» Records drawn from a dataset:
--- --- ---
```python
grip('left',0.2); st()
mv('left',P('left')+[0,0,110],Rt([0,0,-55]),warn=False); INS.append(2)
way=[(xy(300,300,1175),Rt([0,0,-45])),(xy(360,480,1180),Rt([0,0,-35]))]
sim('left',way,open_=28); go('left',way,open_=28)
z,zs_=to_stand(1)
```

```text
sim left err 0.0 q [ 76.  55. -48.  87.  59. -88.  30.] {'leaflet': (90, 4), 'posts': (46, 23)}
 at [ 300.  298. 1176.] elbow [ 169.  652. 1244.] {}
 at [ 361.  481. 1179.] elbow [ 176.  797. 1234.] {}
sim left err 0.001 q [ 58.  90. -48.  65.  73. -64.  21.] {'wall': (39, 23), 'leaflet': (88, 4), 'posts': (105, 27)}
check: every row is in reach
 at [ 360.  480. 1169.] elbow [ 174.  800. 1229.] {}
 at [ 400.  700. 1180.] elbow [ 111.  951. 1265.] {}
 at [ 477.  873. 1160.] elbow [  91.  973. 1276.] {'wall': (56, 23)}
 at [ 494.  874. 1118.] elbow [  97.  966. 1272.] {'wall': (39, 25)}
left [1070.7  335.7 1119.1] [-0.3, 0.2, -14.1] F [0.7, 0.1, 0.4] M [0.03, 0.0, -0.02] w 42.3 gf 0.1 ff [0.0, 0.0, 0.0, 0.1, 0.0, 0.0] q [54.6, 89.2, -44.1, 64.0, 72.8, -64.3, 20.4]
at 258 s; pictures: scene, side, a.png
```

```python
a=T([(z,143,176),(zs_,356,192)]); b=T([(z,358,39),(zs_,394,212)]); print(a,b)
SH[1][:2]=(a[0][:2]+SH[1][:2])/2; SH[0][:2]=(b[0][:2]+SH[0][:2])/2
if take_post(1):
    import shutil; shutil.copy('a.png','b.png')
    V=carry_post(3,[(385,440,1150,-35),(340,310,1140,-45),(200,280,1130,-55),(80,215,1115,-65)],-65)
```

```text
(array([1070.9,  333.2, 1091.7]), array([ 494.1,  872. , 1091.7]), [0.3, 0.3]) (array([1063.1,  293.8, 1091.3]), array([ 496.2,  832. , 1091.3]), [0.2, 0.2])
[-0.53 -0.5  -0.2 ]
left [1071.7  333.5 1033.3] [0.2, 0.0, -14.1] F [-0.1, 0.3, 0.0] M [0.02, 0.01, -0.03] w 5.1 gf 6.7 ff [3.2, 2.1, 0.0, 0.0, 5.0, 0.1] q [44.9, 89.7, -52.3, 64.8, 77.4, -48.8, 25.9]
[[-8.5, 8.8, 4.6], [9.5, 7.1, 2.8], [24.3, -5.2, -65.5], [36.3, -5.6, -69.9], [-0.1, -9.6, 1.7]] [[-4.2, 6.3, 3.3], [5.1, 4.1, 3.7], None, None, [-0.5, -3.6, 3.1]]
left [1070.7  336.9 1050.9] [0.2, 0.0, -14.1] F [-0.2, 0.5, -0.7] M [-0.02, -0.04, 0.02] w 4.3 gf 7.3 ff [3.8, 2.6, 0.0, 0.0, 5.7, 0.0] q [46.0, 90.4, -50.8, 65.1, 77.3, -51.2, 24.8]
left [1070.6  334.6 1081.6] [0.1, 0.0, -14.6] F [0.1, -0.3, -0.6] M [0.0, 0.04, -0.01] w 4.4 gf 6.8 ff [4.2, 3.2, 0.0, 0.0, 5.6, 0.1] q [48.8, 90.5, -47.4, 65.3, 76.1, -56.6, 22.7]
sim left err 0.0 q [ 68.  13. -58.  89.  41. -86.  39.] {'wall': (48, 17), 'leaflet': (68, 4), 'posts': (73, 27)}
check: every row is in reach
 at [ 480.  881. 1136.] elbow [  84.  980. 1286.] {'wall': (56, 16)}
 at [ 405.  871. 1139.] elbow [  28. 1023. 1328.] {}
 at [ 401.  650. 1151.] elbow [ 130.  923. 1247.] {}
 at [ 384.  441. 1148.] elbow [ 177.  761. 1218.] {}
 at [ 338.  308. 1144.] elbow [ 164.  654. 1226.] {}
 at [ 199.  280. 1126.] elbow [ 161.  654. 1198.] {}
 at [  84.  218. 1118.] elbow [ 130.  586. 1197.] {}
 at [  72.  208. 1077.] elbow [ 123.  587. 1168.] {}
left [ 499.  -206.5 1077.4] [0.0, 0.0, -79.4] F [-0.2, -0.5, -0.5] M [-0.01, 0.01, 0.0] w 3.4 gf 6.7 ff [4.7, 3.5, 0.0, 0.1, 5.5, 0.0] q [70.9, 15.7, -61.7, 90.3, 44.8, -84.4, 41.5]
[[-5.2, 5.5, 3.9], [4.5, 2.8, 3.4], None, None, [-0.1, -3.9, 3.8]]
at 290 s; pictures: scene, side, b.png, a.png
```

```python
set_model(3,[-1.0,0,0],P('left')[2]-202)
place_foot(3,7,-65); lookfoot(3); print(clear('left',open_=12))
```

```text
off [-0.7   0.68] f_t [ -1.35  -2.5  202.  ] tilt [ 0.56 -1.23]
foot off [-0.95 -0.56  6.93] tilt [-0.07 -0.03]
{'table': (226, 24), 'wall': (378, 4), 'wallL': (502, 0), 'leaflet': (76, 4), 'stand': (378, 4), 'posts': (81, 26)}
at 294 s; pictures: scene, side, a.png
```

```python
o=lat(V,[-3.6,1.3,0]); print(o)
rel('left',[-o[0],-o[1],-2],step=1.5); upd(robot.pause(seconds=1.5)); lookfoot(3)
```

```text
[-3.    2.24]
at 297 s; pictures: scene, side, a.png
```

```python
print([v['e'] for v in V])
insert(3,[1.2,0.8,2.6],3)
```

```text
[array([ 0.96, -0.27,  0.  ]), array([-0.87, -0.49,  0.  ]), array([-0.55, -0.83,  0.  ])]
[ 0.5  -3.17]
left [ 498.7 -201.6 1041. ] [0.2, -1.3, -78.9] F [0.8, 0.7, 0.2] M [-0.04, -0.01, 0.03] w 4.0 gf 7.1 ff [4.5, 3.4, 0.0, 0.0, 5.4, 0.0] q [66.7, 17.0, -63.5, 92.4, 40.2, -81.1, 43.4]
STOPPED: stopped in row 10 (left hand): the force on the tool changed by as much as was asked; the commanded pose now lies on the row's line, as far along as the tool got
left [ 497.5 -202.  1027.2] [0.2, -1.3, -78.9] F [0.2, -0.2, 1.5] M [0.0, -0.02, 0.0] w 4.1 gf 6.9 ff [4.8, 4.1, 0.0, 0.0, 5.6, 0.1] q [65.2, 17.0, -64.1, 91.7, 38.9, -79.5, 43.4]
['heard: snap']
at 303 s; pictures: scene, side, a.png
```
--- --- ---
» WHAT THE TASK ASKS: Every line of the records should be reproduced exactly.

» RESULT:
```python
grip('left',0.2); st()
mv('left',P('left')+[0,0,110],Rt([0,0,-55]),warn=False); INS.append(2)
way=[(xy(300,300,1175),Rt([0,0,-45])),(xy(360,480,1180),Rt([0,0,-35]))]
sim('left',way,open_=28); go('left',way,open_=28)
z,zs_=to_stand(1)
```

```text
sim left err 0.0 q [ 76.  55. -48.  87.  59. -88.  30.] {'leaflet': (90, 4), 'posts': (46, 23)}
 at [ 300.  298. 1176.] elbow [ 169.  652. 1244.] {}
 at [ 361.  481. 1179.] elbow [ 176.  797. 1234.] {}
sim left err 0.001 q [ 58.  90. -48.  65.  73. -64.  21.] {'wall': (39, 23), 'leaflet': (88, 4), 'posts': (105, 27)}
check: every row is in reach
 at [ 360.  480. 1169.] elbow [ 174.  800. 1229.] {}
 at [ 400.  700. 1180.] elbow [ 111.  951. 1265.] {}
 at [ 477.  873. 1160.] elbow [  91.  973. 1276.] {'wall': (56, 23)}
 at [ 494.  874. 1118.] elbow [  97.  966. 1272.] {'wall': (39, 25)}
left [1070.7  335.7 1119.1] [-0.3, 0.2, -14.1] F [0.7, 0.1, 0.4] M [0.03, 0.0, -0.02] w 42.3 gf 0.1 ff [0.0, 0.0, 0.0, 0.1, 0.0, 0.0] q [54.6, 89.2, -44.1, 64.0, 72.8, -64.3, 20.4]
at 258 s; pictures: scene, side, a.png
```

```python
a=T([(z,143,176),(zs_,356,192)]); b=T([(z,358,39),(zs_,394,212)]); print(a,b)
SH[1][:2]=(a[0][:2]+SH[1][:2])/2; SH[0][:2]=(b[0][:2]+SH[0][:2])/2
if take_post(1):
    import shutil; shutil.copy('a.png','b.png')
    V=carry_post(3,[(385,440,1150,-35),(340,310,1140,-45),(200,280,1130,-55),(80,215,1115,-65)],-65)
```

```text
(array([1070.9,  333.2, 1091.7]), array([ 494.1,  872. , 1091.7]), [0.3, 0.3]) (array([1063.1,  293.8, 1091.3]), array([ 496.2,  832. , 1091.3]), [0.2, 0.2])
[-0.53 -0.5  -0.2 ]
left [1071.7  333.5 1033.3] [0.2, 0.0, -14.1] F [-0.1, 0.3, 0.0] M [0.02, 0.01, -0.03] w 5.1 gf 6.7 ff [3.2, 2.1, 0.0, 0.0, 5.0, 0.1] q [44.9, 89.7, -52.3, 64.8, 77.4, -48.8, 25.9]
[[-8.5, 8.8, 4.6], [9.5, 7.1, 2.8], [24.3, -5.2, -65.5], [36.3, -5.6, -69.9], [-0.1, -9.6, 1.7]] [[-4.2, 6.3, 3.3], [5.1, 4.1, 3.7], None, None, [-0.5, -3.6, 3.1]]
left [1070.7  336.9 1050.9] [0.2, 0.0, -14.1] F [-0.2, 0.5, -0.7] M [-0.02, -0.04, 0.02] w 4.3 gf 7.3 ff [3.8, 2.6, 0.0, 0.0, 5.7, 0.0] q [46.0, 90.4, -50.8, 65.1, 77.3, -51.2, 24.8]
left [1070.6  334.6 1081.6] [0.1, 0.0, -14.6] F [0.1, -0.3, -0.6] M [0.0, 0.04, -0.01] w 4.4 gf 6.8 ff [4.2, 3.2, 0.0, 0.0, 5.6, 0.1] q [48.8, 90.5, -47.4, 65.3, 76.1, -56.6, 22.7]
sim left err 0.0 q [ 68.  13. -58.  89.  41. -86.  39.] {'wall': (48, 17), 'leaflet': (68, 4), 'posts': (73, 27)}
check: every row is in reach
 at [ 480.  881. 1136.] elbow [  84.  980. 1286.] {'wall': (56, 16)}
 at [ 405.  871. 1139.] elbow [  28. 1023. 1328.] {}
 at [ 401.  650. 1151.] elbow [ 130.  923. 1247.] {}
 at [ 384.  441. 1148.] elbow [ 177.  761. 1218.] {}
 at [ 338.  308. 1144.] elbow [ 164.  654. 1226.] {}
 at [ 199.  280. 1126.] elbow [ 161.  654. 1198.] {}
 at [  84.  218. 1118.] elbow [ 130.  586. 1197.] {}
 at [  72.  208. 1077.] elbow [ 123.  587. 1168.] {}
left [ 499.  -206.5 1077.4] [0.0, 0.0, -79.4] F [-0.2, -0.5, -0.5] M [-0.01, 0.01, 0.0] w 3.4 gf 6.7 ff [4.7, 3.5, 0.0, 0.1, 5.5, 0.0] q [70.9, 15.7, -61.7, 90.3, 44.8, -84.4, 41.5]
[[-5.2, 5.5, 3.9], [4.5, 2.8, 3.4], None, None, [-0.1, -3.9, 3.8]]
at 290 s; pictures: scene, side, b.png, a.png
```

```python
set_model(3,[-1.0,0,0],P('left')[2]-202)
place_foot(3,7,-65); lookfoot(3); print(clear('left',open_=12))
```

```text
off [-0.7   0.68] f_t [ -1.35  -2.5  202.  ] tilt [ 0.56 -1.23]
foot off [-0.95 -0.56  6.93] tilt [-0.07 -0.03]
{'table': (226, 24), 'wall': (378, 4), 'wallL': (502, 0), 'leaflet': (76, 4), 'stand': (378, 4), 'posts': (81, 26)}
at 294 s; pictures: scene, side, a.png
```

```python
o=lat(V,[-3.6,1.3,0]); print(o)
rel('left',[-o[0],-o[1],-2],step=1.5); upd(robot.pause(seconds=1.5)); lookfoot(3)
```

```text
[-3.    2.24]
at 297 s; pictures: scene, side, a.png
```

```python
print([v['e'] for v in V])
insert(3,[1.2,0.8,2.6],3)
```

```text
[array([ 0.96, -0.27,  0.  ]), array([-0.87, -0.49,  0.  ]), array([-0.55, -0.83,  0.  ])]
[ 0.5  -3.17]
left [ 498.7 -201.6 1041. ] [0.2, -1.3, -78.9] F [0.8, 0.7, 0.2] M [-0.04, -0.01, 0.03] w 4.0 gf 7.1 ff [4.5, 3.4, 0.0, 0.0, 5.4, 0.0] q [66.7, 17.0, -63.5, 92.4, 40.2, -81.1, 43.4]
STOPPED: stopped in row 10 (left hand): the force on the tool changed by as much as was asked; the commanded pose now lies on the row's line, as far along as the tool got
left [ 497.5 -202.  1027.2] [0.2, -1.3, -78.9] F [0.2, -0.2, 1.5] M [0.0, -0.02, 0.0] w 4.1 gf 6.9 ff [4.8, 4.1, 0.0, 0.0, 5.6, 0.1] q [65.2, 17.0, -64.1, 91.7, 38.9, -79.5, 43.4]
['heard: snap']
at 303 s; pictures: scene, side, a.png
```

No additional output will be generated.